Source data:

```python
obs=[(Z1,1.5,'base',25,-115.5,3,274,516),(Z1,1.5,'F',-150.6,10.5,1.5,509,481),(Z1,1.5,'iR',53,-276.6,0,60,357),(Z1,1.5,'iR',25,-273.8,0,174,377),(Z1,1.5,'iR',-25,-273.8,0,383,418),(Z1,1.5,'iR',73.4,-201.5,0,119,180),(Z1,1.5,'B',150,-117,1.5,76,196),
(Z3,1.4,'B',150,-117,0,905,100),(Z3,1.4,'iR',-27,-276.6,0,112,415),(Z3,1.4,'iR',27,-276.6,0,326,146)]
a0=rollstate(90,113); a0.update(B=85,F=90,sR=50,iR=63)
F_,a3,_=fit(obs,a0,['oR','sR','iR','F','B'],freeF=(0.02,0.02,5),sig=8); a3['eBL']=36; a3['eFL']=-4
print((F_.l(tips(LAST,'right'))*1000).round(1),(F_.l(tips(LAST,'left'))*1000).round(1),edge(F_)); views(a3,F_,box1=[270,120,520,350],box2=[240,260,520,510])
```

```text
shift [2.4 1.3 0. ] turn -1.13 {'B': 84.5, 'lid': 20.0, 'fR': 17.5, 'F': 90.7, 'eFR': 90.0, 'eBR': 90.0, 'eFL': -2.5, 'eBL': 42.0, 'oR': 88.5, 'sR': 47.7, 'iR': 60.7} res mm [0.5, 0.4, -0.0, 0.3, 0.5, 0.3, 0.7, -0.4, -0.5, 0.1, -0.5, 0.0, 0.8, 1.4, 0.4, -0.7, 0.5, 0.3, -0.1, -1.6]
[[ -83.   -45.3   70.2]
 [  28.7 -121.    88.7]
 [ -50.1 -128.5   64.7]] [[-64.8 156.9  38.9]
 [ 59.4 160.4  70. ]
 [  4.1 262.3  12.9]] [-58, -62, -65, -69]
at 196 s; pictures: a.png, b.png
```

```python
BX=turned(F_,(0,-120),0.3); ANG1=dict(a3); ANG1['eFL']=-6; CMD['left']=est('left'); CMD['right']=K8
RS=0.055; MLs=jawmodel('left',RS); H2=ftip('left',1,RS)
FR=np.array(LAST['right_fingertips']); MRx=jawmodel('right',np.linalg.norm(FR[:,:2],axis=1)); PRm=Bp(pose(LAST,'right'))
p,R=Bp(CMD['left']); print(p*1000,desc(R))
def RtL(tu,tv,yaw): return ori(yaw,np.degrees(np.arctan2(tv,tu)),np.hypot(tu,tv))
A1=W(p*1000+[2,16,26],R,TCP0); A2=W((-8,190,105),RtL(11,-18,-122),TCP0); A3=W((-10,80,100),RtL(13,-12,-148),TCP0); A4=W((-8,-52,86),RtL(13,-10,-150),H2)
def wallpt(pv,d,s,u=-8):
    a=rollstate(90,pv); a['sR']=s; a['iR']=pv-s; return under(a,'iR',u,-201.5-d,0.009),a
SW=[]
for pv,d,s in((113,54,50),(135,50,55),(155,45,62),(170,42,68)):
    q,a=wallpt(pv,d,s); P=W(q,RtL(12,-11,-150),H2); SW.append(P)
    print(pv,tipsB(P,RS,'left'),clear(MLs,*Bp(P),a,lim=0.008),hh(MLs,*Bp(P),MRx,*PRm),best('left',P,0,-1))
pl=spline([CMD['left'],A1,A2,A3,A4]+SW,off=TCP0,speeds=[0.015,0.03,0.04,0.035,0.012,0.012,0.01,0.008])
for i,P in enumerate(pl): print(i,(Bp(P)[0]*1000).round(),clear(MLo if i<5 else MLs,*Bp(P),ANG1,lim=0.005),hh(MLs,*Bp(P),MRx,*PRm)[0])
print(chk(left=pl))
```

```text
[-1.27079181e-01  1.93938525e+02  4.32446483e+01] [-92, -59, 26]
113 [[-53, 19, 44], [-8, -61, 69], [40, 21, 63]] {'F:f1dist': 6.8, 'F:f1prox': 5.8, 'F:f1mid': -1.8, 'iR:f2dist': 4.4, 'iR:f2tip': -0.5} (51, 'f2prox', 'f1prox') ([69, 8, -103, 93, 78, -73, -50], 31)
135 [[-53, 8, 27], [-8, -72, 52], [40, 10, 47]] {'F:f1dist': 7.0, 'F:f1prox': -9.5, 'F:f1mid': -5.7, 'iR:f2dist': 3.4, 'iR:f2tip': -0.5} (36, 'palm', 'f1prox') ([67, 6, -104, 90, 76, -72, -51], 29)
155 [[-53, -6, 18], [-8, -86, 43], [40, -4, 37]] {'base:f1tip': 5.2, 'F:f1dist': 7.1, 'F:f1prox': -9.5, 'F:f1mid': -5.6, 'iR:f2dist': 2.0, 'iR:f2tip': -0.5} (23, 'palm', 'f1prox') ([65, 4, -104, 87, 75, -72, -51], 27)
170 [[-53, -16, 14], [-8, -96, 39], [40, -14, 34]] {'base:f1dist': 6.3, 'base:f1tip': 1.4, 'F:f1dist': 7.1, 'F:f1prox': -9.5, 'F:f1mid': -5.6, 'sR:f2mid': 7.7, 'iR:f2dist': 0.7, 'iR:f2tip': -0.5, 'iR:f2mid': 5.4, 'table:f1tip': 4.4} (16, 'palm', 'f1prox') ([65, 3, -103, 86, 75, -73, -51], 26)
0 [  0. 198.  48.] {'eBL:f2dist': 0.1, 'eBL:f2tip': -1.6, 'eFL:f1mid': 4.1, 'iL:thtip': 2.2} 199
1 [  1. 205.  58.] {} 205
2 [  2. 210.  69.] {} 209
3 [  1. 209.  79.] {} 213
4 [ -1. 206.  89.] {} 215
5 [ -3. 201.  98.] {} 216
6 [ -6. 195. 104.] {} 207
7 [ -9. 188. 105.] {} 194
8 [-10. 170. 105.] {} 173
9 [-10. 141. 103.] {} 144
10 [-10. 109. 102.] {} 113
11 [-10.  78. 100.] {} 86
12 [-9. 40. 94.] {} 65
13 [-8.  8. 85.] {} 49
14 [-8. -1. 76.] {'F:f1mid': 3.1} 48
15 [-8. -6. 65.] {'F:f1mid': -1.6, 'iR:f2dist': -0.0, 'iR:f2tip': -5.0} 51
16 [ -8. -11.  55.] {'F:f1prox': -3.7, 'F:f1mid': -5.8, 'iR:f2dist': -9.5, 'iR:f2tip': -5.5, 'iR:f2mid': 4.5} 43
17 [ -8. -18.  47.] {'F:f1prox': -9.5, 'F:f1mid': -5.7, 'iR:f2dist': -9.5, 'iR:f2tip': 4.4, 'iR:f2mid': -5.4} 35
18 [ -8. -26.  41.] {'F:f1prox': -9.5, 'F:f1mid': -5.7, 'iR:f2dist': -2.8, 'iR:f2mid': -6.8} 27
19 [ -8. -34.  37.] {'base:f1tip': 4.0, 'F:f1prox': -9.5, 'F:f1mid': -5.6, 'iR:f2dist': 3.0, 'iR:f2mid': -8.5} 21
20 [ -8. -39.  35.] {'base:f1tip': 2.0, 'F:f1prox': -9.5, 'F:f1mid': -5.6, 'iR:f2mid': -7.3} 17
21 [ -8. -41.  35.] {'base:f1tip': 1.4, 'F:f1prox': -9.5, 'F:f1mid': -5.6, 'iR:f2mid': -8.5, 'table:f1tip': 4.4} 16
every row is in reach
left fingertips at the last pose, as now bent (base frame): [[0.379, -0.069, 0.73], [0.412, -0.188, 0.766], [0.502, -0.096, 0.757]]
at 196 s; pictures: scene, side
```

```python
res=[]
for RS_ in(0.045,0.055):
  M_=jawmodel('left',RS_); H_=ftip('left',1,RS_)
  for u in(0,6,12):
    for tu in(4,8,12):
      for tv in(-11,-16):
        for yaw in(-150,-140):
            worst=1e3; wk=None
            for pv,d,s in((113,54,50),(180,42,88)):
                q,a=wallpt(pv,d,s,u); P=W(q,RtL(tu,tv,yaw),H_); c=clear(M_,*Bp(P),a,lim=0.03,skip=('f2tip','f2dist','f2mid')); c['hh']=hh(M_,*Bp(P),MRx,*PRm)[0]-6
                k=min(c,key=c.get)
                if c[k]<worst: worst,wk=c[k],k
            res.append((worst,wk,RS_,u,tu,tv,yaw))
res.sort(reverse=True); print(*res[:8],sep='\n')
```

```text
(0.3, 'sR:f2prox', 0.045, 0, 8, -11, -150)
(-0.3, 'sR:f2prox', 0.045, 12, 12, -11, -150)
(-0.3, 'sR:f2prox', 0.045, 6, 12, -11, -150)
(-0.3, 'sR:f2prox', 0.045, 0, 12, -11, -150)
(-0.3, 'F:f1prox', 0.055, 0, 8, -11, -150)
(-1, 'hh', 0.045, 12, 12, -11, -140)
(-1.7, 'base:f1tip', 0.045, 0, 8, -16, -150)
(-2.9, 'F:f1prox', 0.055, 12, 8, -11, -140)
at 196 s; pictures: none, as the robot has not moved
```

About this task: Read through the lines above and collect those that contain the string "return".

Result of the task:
def RtL(tu,tv,yaw): return ori(yaw,np.degrees(np.arctan2(tv,tu)),np.hypot(tu,tv))
    a=rollstate(90,pv); a['sR']=s; a['iR']=pv-s; return under(a,'iR',u,-201.5-d,0.009),a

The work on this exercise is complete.